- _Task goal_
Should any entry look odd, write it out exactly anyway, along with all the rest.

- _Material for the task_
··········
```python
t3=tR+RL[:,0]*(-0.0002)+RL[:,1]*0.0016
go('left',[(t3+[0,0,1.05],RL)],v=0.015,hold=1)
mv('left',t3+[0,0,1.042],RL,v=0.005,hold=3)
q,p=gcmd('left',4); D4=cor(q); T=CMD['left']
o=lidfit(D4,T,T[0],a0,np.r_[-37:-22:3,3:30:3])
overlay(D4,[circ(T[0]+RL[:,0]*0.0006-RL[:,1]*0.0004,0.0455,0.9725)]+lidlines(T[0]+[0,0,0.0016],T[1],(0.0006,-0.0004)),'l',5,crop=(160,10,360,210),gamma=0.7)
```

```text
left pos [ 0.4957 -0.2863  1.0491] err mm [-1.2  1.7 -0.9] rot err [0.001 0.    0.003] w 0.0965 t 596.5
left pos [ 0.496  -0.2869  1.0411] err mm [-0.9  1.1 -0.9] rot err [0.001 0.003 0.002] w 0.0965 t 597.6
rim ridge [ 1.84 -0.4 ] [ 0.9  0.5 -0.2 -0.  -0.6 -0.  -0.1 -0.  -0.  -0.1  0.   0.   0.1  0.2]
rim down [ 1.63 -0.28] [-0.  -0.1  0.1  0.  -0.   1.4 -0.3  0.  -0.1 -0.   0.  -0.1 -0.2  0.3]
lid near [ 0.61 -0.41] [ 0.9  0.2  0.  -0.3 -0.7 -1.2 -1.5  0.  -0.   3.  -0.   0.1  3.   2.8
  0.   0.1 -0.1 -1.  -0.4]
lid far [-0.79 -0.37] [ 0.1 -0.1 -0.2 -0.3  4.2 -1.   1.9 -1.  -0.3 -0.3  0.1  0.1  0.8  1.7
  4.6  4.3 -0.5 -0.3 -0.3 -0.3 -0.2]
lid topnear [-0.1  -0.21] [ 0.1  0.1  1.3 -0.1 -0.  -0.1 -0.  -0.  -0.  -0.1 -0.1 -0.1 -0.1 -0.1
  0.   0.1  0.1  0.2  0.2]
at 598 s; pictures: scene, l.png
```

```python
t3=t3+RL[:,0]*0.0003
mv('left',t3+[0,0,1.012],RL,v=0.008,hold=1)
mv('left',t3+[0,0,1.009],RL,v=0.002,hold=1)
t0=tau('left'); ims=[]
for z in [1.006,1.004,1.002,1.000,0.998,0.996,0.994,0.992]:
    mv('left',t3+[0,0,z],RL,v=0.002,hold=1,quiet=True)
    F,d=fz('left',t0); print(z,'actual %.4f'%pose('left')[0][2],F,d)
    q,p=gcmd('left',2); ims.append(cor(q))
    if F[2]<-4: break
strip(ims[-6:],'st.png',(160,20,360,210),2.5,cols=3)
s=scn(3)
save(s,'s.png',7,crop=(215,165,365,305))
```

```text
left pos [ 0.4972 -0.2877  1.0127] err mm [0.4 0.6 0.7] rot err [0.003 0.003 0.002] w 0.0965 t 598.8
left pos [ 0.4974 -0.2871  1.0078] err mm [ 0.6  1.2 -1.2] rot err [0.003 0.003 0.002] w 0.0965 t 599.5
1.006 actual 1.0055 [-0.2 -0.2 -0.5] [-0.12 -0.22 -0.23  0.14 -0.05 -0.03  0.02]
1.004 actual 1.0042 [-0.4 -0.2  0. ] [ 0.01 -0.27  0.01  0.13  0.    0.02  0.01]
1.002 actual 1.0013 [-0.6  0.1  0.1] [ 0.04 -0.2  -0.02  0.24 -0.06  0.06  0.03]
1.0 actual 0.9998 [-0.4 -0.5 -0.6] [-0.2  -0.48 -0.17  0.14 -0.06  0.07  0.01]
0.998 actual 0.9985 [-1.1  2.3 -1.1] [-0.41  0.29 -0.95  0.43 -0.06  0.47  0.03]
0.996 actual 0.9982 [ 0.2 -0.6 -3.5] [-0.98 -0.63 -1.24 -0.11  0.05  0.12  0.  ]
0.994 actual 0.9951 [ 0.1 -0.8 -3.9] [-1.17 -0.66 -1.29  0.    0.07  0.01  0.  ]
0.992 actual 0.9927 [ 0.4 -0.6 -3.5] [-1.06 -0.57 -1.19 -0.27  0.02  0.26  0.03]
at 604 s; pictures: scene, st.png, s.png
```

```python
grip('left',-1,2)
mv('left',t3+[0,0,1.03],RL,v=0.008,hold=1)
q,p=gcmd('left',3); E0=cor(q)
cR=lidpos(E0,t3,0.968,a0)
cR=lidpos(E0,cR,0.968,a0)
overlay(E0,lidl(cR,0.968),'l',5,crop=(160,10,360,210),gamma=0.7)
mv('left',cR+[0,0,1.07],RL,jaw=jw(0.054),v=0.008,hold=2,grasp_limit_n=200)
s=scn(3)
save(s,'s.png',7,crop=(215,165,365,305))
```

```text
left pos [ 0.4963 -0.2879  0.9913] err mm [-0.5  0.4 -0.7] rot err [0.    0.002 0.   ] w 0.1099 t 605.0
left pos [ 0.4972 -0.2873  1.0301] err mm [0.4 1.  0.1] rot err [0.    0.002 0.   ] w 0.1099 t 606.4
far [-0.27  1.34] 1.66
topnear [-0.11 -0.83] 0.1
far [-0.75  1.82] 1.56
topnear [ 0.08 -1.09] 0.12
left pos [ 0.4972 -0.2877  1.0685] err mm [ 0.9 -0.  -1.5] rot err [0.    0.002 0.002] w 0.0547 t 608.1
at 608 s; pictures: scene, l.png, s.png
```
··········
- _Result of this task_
```python
t3=tR+RL[:,0]*(-0.0002)+RL[:,1]*0.0016
go('left',[(t3+[0,0,1.05],RL)],v=0.015,hold=1)
mv('left',t3+[0,0,1.042],RL,v=0.005,hold=3)
q,p=gcmd('left',4); D4=cor(q); T=CMD['left']
o=lidfit(D4,T,T[0],a0,np.r_[-37:-22:3,3:30:3])
overlay(D4,[circ(T[0]+RL[:,0]*0.0006-RL[:,1]*0.0004,0.0455,0.9725)]+lidlines(T[0]+[0,0,0.0016],T[1],(0.0006,-0.0004)),'l',5,crop=(160,10,360,210),gamma=0.7)
```

```text
left pos [ 0.4957 -0.2863  1.0491] err mm [-1.2  1.7 -0.9] rot err [0.001 0.    0.003] w 0.0965 t 596.5
left pos [ 0.496  -0.2869  1.0411] err mm [-0.9  1.1 -0.9] rot err [0.001 0.003 0.002] w 0.0965 t 597.6
rim ridge [ 1.84 -0.4 ] [ 0.9  0.5 -0.2 -0.  -0.6 -0.  -0.1 -0.  -0.  -0.1  0.   0.   0.1  0.2]
rim down [ 1.63 -0.28] [-0.  -0.1  0.1  0.  -0.   1.4 -0.3  0.  -0.1 -0.   0.  -0.1 -0.2  0.3]
lid near [ 0.61 -0.41] [ 0.9  0.2  0.  -0.3 -0.7 -1.2 -1.5  0.  -0.   3.  -0.   0.1  3.   2.8
  0.   0.1 -0.1 -1.  -0.4]
lid far [-0.79 -0.37] [ 0.1 -0.1 -0.2 -0.3  4.2 -1.   1.9 -1.  -0.3 -0.3  0.1  0.1  0.8  1.7
  4.6  4.3 -0.5 -0.3 -0.3 -0.3 -0.2]
lid topnear [-0.1  -0.21] [ 0.1  0.1  1.3 -0.1 -0.  -0.1 -0.  -0.  -0.  -0.1 -0.1 -0.1 -0.1 -0.1
  0.   0.1  0.1  0.2  0.2]
at 598 s; pictures: scene, l.png
```

```python
t3=t3+RL[:,0]*0.0003
mv('left',t3+[0,0,1.012],RL,v=0.008,hold=1)
mv('left',t3+[0,0,1.009],RL,v=0.002,hold=1)
t0=tau('left'); ims=[]
for z in [1.006,1.004,1.002,1.000,0.998,0.996,0.994,0.992]:
    mv('left',t3+[0,0,z],RL,v=0.002,hold=1,quiet=True)
    F,d=fz('left',t0); print(z,'actual %.4f'%pose('left')[0][2],F,d)
    q,p=gcmd('left',2); ims.append(cor(q))
    if F[2]<-4: break
strip(ims[-6:],'st.png',(160,20,360,210),2.5,cols=3)
s=scn(3)
save(s,'s.png',7,crop=(215,165,365,305))
```

```text
left pos [ 0.4972 -0.2877  1.0127] err mm [0.4 0.6 0.7] rot err [0.003 0.003 0.002] w 0.0965 t 598.8
left pos [ 0.4974 -0.2871  1.0078] err mm [ 0.6  1.2 -1.2] rot err [0.003 0.003 0.002] w 0.0965 t 599.5
1.006 actual 1.0055 [-0.2 -0.2 -0.5] [-0.12 -0.22 -0.23  0.14 -0.05 -0.03  0.02]
1.004 actual 1.0042 [-0.4 -0.2  0. ] [ 0.01 -0.27  0.01  0.13  0.    0.02  0.01]
1.002 actual 1.0013 [-0.6  0.1  0.1] [ 0.04 -0.2  -0.02  0.24 -0.06  0.06  0.03]
1.0 actual 0.9998 [-0.4 -0.5 -0.6] [-0.2  -0.48 -0.17  0.14 -0.06  0.07  0.01]
0.998 actual 0.9985 [-1.1  2.3 -1.1] [-0.41  0.29 -0.95  0.43 -0.06  0.47  0.03]
0.996 actual 0.9982 [ 0.2 -0.6 -3.5] [-0.98 -0.63 -1.24 -0.11  0.05  0.12  0.  ]
0.994 actual 0.9951 [ 0.1 -0.8 -3.9] [-1.17 -0.66 -1.29  0.    0.07  0.01  0.  ]
0.992 actual 0.9927 [ 0.4 -0.6 -3.5] [-1.06 -0.57 -1.19 -0.27  0.02  0.26  0.03]
at 604 s; pictures: scene, st.png, s.png
```

```python
grip('left',-1,2)
mv('left',t3+[0,0,1.03],RL,v=0.008,hold=1)
q,p=gcmd('left',3); E0=cor(q)
cR=lidpos(E0,t3,0.968,a0)
cR=lidpos(E0,cR,0.968,a0)
overlay(E0,lidl(cR,0.968),'l',5,crop=(160,10,360,210),gamma=0.7)
mv('left',cR+[0,0,1.07],RL,jaw=jw(0.054),v=0.008,hold=2,grasp_limit_n=200)
s=scn(3)
save(s,'s.png',7,crop=(215,165,365,305))
```

```text
left pos [ 0.4963 -0.2879  0.9913] err mm [-0.5  0.4 -0.7] rot err [0.    0.002 0.   ] w 0.1099 t 605.0
left pos [ 0.4972 -0.2873  1.0301] err mm [0.4 1.  0.1] rot err [0.    0.002 0.   ] w 0.1099 t 606.4
far [-0.27  1.34] 1.66
topnear [-0.11 -0.83] 0.1
far [-0.75  1.82] 1.56
topnear [ 0.08 -1.09] 0.12
left pos [ 0.4972 -0.2877  1.0685] err mm [ 0.9 -0.  -1.5] rot err [0.    0.002 0.002] w 0.0547 t 608.1
at 608 s; pictures: scene, l.png, s.png
```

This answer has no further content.